Focus
The main focus of the organic synthesis research group is the chemical synthesis and derivatisation of organic compounds with non-trivial carbon connectivities, such as those found in polycyclic Natural Products. The design and selection of target structures is guided by a specific interest in reactivity patterns and/or a specific interest in biological phenomena. This research often follows a substrate-driven approach which relies on the use of highly modular synthetic intermediates as versatile building blocks or chemical platforms for various applications.
- The chemical synthesis research mainly involves the development of novel strategies and methods to assemble complex polycyclic scaffolds found in Nature, focusing on multiple bond forming steps such as cycloadditions and cascade reactions. [1], [2]
- The chemical derivatisation research focuses on the development of application-oriented versatile covalent ligation reactions (such as click-type reactions) to generate multiple functional derivatives from simple substrates or synthetic intermediates. [3]
- A major recent theme, which encompasses both of the above general topics, consists of research directed at the design and synthesis of highly modular synthetic building blocks that allow a rapid exploration of Natural Product-like chemical space using simple and orthogonal functional group transformations. [4]

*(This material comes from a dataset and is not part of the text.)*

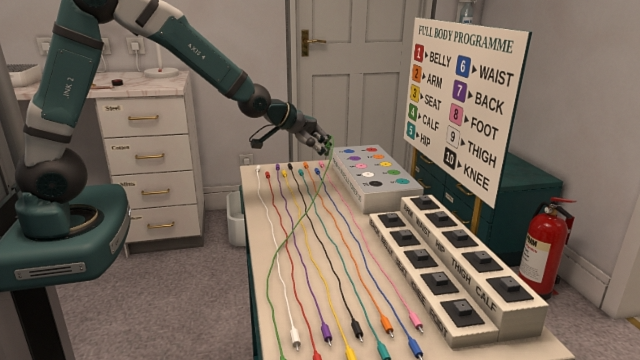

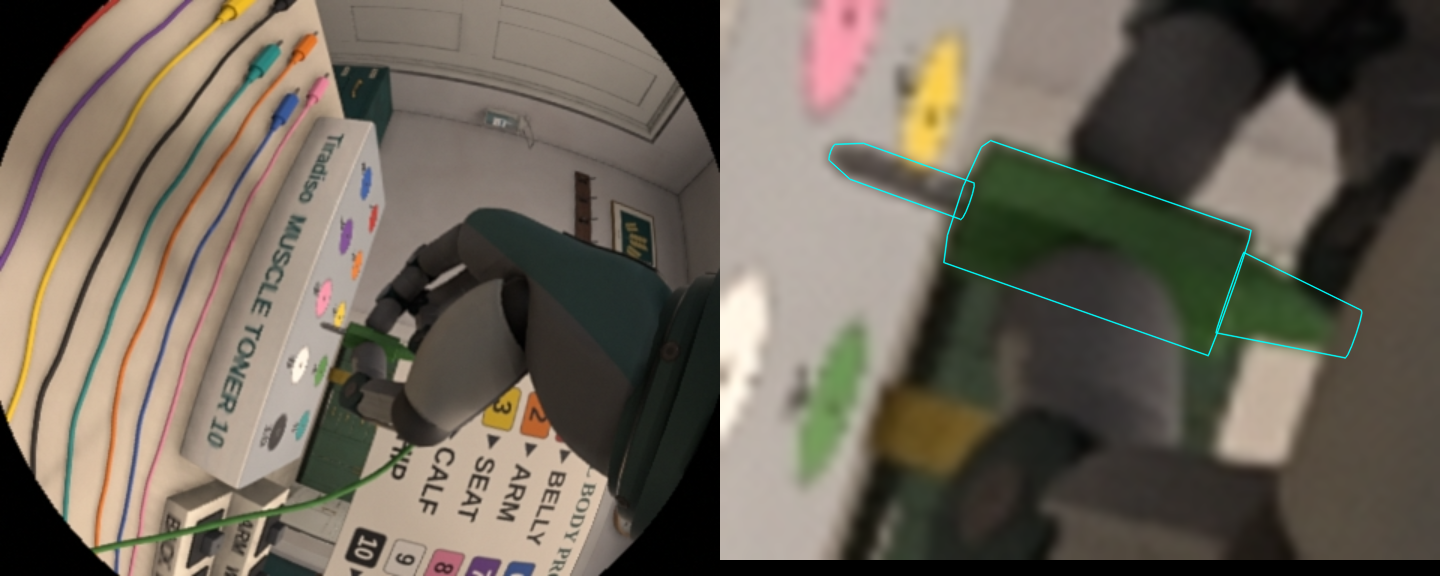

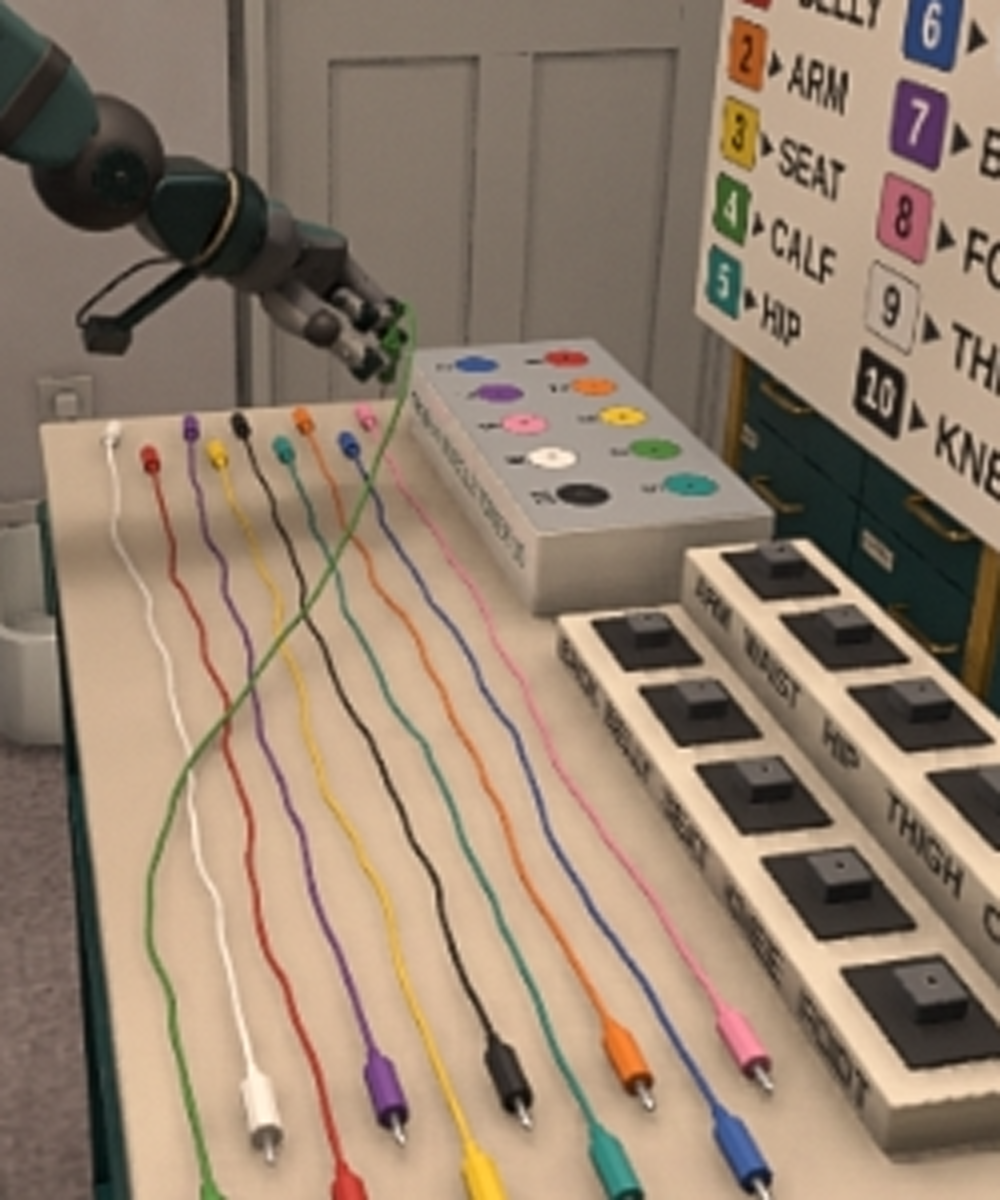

- The concepts of versatile ligation/functionalisation reactions and modular building blocks in organic synthesis are also explored and applied in various collaborative research projects ranging from macromolecular and materials science to chemical biology. [5], [6]
Latest publications
The latest independent publications are given below, for all independent publications and collaborations, see publications
Site selective Gold(I)-Catalysed Benzylic C-H Amination via an Intermolecular Hydride Transfer to Triazolinediones
Triazolinediones are known as highly reactive dienophiles that can also act as electrophilic amination reagents towards enolisable C-H bonds (ionic pathway) or weak C-H bonds (free radical pathway). Here, we report that this C-H amination reactivity can be significantly extended and enhanced via gold(I)-catalysis. Under mild conditions, several alkyl-substituted aryls successfully undergo benzylic C-H aminations at room temperature. The remarkable site selectivity that is observed points towards strong electronic activation and deactivation effects, that go beyond a simple weakening of the C-H bond. The observed catalytic C-H aminations do not follow the expected trends for a free radical-type C-H amination and show complementarity to existing methods. Density functional theory (DFT) calculations and distinct experimental trends provide a clear mechanistic rationale for observed selectivity patterns, postulating a novel pathway for tria-zolinedione-induced aminations via a carbon-to-nitrogen hydride transfer.
Synthesis of Cyclopropyl Pinacol Boronic Esters from Dibromocyclopropanes
The synthesis of cyclopropyl pinacol boronic esters from dibromocyclopropanes via Matteson-Pasto rearrangement is reported. The method is readily scalable and shows limited levels of stereoinduction, with a selectivity that is in part complementary to that observed in existing stereoselective borylcyclopropanation strategies. The method can be used to rapidly access borylcyclopropanes as interesting building blocks for diversely functionalized cyclopropanes.
Dearomative (3 + 2) Cycloadditions of Unprotected Indoles
The (3 + 2) cycloaddition of various indoles with a dithioallyl cation affords dearomatized cyclopentannulated adducts, with complete control of regioselectivity and excellent chemo- and diastereoselectivity. The success of the reaction critically relies on the use of an excess of very strong Brønsted acid, which paradoxically prevents carbocationic side reactions. The reaction tolerates sensitive functionalities such as basic amines or free hydroxyls, and we demonstrate its use in late stage derivatization of highly functionalized, unprotected indoles.
Stereodivergent Synthesis of Biologically Active Spironucleoside Scaffolds via Catalytic Cyclopropanation of 4-exo-Methylene Furanosides
Cyclopropane fusion of the only rotatable carbon-carbon bond in furanosyl nucleosides (i.e., exocyclic 4'-5') is a powerful design strategy to arrive at conformationally constrained analogues. Herein, we report a direct stereodivergent route toward the synthesis of the four possible configurations of 4-spirocyclopropane furanoses, which have been transformed into the corresponding 4'-spirocyclic adenosine analogues. The latter showed differential inhibition of the protein methyltransferase PRMT5-MEP50 complex, with one analogue inhibiting more effectively than adenosine itself, demonstrating the utility of rationally probing 4'-5' side chain orientations.